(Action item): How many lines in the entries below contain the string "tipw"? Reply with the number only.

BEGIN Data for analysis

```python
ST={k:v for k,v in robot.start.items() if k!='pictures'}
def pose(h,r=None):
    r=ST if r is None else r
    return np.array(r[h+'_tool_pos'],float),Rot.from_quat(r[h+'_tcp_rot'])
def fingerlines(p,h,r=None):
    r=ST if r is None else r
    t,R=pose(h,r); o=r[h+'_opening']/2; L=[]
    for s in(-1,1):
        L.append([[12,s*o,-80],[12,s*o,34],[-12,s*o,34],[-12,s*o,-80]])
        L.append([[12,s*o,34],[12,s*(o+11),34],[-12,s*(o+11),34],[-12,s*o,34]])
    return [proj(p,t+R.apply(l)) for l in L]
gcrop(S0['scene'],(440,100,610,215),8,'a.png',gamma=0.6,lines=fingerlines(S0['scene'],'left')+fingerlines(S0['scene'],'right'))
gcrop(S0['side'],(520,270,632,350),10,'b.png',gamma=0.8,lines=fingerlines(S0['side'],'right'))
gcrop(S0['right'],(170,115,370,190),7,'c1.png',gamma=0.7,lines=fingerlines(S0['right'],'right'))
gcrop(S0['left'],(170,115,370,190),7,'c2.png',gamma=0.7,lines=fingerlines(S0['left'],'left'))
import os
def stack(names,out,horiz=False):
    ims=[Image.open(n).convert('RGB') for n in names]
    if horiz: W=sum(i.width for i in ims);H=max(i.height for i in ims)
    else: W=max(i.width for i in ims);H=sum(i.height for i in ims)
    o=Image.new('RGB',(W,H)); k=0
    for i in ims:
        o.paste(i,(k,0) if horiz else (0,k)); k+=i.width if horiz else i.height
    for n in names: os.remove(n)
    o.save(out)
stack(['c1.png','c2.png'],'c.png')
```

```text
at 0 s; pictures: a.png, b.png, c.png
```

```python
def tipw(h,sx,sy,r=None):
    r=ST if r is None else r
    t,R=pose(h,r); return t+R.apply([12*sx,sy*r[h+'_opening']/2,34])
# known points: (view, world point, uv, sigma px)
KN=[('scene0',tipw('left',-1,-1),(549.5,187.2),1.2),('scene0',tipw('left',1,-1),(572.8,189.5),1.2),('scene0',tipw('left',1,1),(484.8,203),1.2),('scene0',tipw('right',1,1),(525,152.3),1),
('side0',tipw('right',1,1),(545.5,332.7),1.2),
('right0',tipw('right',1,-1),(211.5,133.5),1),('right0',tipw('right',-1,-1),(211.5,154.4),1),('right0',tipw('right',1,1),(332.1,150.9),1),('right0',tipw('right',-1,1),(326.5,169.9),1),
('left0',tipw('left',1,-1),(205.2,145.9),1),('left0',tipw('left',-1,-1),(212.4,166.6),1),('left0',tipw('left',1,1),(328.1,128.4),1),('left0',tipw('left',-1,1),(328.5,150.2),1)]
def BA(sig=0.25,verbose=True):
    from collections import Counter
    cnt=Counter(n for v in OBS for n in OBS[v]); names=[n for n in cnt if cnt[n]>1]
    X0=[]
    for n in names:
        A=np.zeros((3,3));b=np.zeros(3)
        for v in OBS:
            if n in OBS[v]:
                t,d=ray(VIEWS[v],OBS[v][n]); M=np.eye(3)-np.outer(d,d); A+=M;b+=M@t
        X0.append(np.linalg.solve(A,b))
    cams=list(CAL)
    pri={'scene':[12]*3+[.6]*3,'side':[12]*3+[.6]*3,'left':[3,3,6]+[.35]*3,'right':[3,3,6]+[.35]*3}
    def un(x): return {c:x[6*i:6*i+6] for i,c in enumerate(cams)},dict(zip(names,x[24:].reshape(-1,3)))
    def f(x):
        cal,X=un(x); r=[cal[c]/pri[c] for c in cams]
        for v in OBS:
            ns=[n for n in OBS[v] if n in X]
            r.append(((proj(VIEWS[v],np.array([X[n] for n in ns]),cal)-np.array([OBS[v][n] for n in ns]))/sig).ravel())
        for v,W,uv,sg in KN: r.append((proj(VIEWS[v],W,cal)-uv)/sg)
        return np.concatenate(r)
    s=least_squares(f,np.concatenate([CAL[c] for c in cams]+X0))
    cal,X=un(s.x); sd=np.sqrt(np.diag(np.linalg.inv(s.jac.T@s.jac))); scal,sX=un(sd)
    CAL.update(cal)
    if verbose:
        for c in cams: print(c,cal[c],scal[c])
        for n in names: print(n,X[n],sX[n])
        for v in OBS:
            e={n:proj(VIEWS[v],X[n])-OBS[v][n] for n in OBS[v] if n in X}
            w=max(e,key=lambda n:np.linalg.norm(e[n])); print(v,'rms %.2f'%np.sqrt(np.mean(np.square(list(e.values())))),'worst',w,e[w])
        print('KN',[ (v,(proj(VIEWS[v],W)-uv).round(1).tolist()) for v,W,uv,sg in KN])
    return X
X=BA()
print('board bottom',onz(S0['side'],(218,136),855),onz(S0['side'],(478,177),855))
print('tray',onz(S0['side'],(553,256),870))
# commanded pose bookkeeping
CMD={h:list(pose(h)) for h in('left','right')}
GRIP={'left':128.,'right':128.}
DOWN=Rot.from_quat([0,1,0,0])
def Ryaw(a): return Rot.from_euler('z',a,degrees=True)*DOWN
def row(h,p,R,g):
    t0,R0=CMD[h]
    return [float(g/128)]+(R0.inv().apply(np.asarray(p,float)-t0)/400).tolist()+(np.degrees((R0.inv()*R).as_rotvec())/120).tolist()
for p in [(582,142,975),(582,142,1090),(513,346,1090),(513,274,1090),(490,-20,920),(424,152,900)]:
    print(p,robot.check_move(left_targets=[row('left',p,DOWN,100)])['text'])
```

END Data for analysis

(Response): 5